Two voices — one given, one earned. Singer, songwriter and entertainer Annie Bosko has married the two, recognizing that a powerful and beautiful vocal instrument is, in isolation, incapable of taking her where she has every intention of going.
Born and raised a farmer's daughter and the middle of 5 children, Annie is no stranger to hard work and fighting for her voice to be heard. She's entertained audiences up to 300,000 people, played the Grand Ole Opry, received a standing ovation at Ryman Auditorium and has toured the country opening for acts such as Dierks Bentley, Blake Shelton, Martina McBride, Wynona Judd, Big & Rich, Josh Turner, Pat Benetar and more. She has shared the stage and performed with Adele, Darius Rucker, Andrea Bocelli, Josh Groban and more.
Annie has penned songs for Willie Nelson, Jessica Simpson, Marie Osmond, Ty Herndon, Rita Wilson, Jessica Andrews and more. Her single, "Crooked Halo" was featured as a Highway Find on Sirius XM The Highway and the music video topped the charts on CMT. Rolling Stone magazine praised her as the #2 new country artist to watch, describing her as the "California girl next door with the country-pop delivery of Sheryl Crow."
Her artistry and vision crystallized in her latest EP with songs like "Crooked Halo" and "Fighter." Themes of strength, empowerment, vulnerability and self-determination run throughout. And they're understandable, given her past, as well as her deep-rooted need to create and perform. "I’m much happier onstage than I am off, so it’s completely an addiction in that sense," she says. "Writing songs is the same way. It’s never been a choice – I have to do it. So treat every show like it's your last and give it your all. You never know when Bruce Springsteen’s going to be in the audience. True story."
Annie's gift was apparent at a young age, but, it was not the classic story of the musical family. "My parents didn’t know what to do with me. My dad was a farmer and my mom was busy with 5 kids. It was like, 'What do we do with this artistic freak singing child?' They were scared getting into entertainment too early would mess me up."
Her first taste of the business was singing for a Disney soundtrack at age 14. Her parents declined further Disney development so she could attend school like a normal kid.
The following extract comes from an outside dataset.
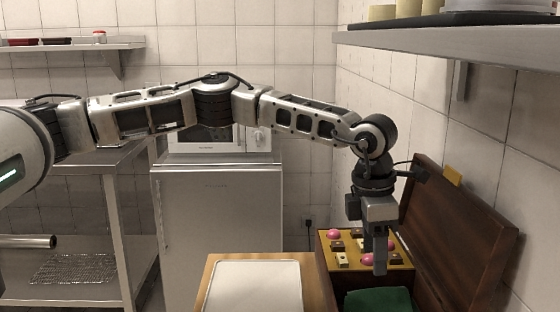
In her late teens she met producer, David Foster, who brought her on tour to belt out "I Will Always Love You". "I remember discovering that Dolly Parton had written "I Will Always Love You" and feeling the intense hunger in my heart to write songs, not just sing them.
An affinity towards country music and songwriting led Annie to Nashville at age 19. "I remember hearing Patsy Cline's voice for the first time like it was yesterday," she says, noting that Cline was the first singer she ever heard. "I could hear the emotion in what she was singing and knew that's what I wanted to do. I’d read the liner notes on albums I loved by Tim McGraw, Shania Twain, Deana Carter, Trisha Yearwood, Brooks & Dunn etc. They were all in Nashville, so I knew I needed to be there."
Moving cross-country – "I drove here alone and lived with a single mom I didn't know." Annie sang demos, worked at restaurants, cleaned houses and worked her way into writing appointments. After years of practicing guitar, writing songs incessantly and playing her original material wherever she could, publishers and agents started to take notice which led to her first publishing and agency deal. After multiple record deal offers fell through, Annie took matters into her own hands and started independently releasing music. "I've always been fiercely independent and run against the grain," she says. "I realized I needed to get my music out there myself and start cultivating a fan base." The release of her first single, "Crooked Halo", started a domino effect that would forever change her life.
Her ballad "Fighter," might be the song that best expresses her determination. "The idea was to really let this song be a banner that we can all carry in those times when we need it most." The song has been recorded by numerous other artists and Annie has performed it for veterans, cancer patients and inmates; passionate about the healing ministry of music.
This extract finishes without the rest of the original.